Model building and structure refinement

A structure of the 2019-nCoV spike protein trimer2 (PDB: 6VSB) was used as a starting model for model building. The model was extended and manually adjusted in COOT44. The nanobody structure was homology modeled using SWISS-MODEL45 taking PDB:5JMR46 as a template. The missing regions of the RBD domains were built based on the RBD-ACE2 crystal structure (PDB: 6LZG)47. For model building and refinements, a composite map was made using PHENIX48 utilizing the particle center-of-mass focused reconstruction and the map from the localized reconstruction described above.
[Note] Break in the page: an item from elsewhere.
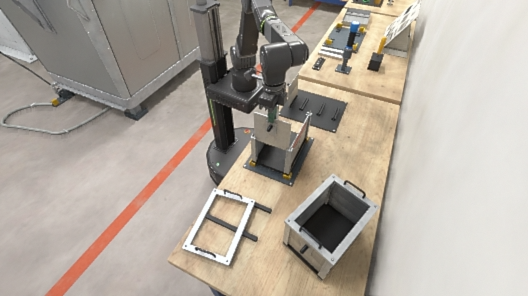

Structure refinement and manual model building were performed using COOT and PHENIX in interspersed cycles with secondary structure and geometry restrained. All structure figures and all EM density-map figures were generated with UCSF ChimeraX49.

Reporting summary

Further information on research design is available in the Nature Research Reporting Summary linked to this article.